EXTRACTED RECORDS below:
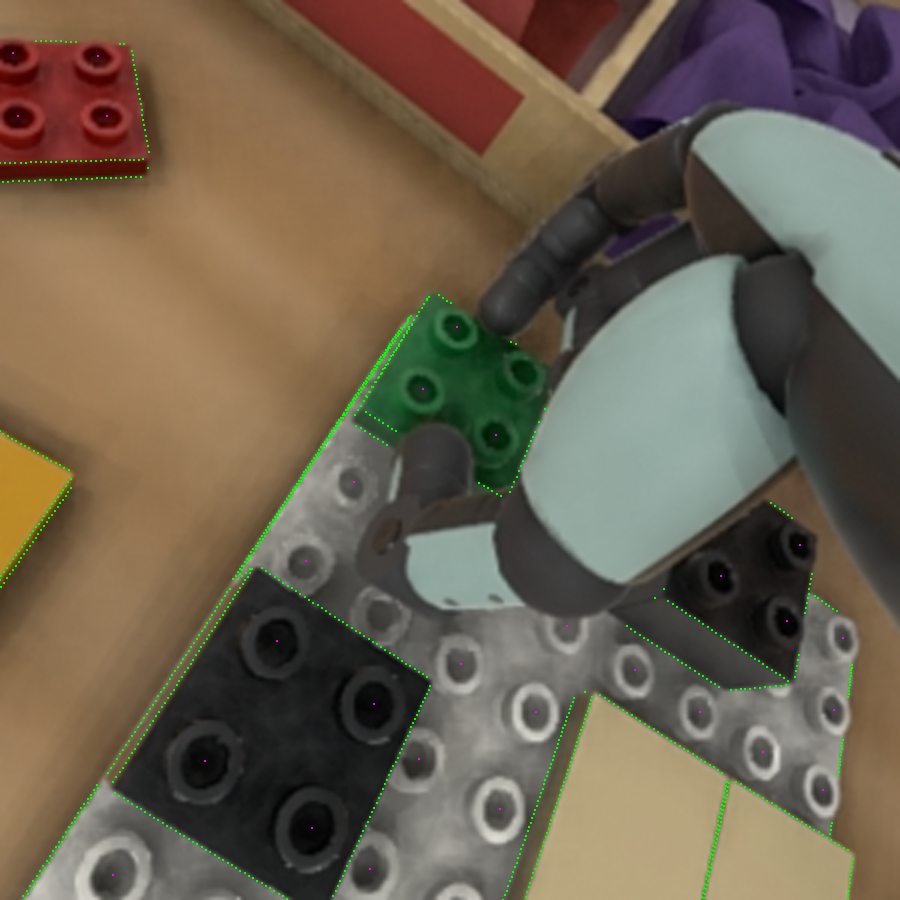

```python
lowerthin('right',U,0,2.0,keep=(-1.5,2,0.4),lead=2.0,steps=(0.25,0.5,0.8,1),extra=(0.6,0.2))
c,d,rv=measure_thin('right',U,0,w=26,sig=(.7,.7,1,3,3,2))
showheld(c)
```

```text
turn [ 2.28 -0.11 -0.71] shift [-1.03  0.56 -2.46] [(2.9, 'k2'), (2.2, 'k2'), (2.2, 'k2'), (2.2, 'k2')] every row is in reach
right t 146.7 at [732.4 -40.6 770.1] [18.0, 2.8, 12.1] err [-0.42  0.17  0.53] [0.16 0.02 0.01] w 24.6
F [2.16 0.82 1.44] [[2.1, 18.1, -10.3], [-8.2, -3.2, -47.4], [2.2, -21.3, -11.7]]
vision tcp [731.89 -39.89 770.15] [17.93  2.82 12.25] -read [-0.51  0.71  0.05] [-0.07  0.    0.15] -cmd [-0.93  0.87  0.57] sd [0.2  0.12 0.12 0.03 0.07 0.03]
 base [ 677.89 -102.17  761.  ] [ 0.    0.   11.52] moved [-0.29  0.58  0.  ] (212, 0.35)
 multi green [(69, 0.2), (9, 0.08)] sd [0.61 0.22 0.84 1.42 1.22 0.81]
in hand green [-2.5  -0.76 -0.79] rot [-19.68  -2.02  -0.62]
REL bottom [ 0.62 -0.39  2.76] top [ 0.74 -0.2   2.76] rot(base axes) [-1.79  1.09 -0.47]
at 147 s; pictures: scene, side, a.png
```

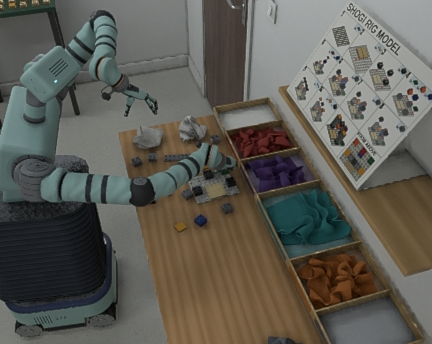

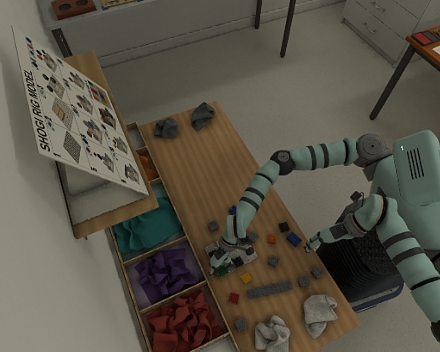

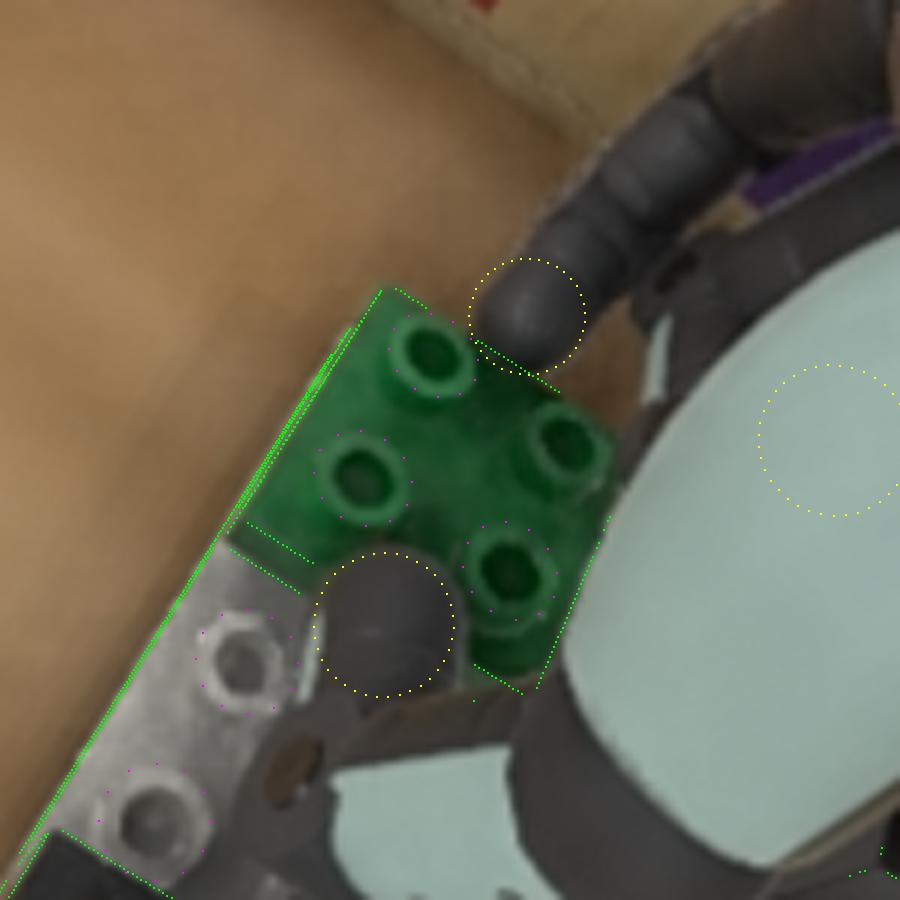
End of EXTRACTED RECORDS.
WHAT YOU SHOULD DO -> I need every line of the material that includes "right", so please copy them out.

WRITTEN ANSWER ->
lowerthin('right',U,0,2.0,keep=(-1.5,2,0.4),lead=2.0,steps=(0.25,0.5,0.8,1),extra=(0.6,0.2))
c,d,rv=measure_thin('right',U,0,w=26,sig=(.7,.7,1,3,3,2))
right t 146.7 at [732.4 -40.6 770.1] [18.0, 2.8, 12.1] err [-0.42  0.17  0.53] [0.16 0.02 0.01] w 24.6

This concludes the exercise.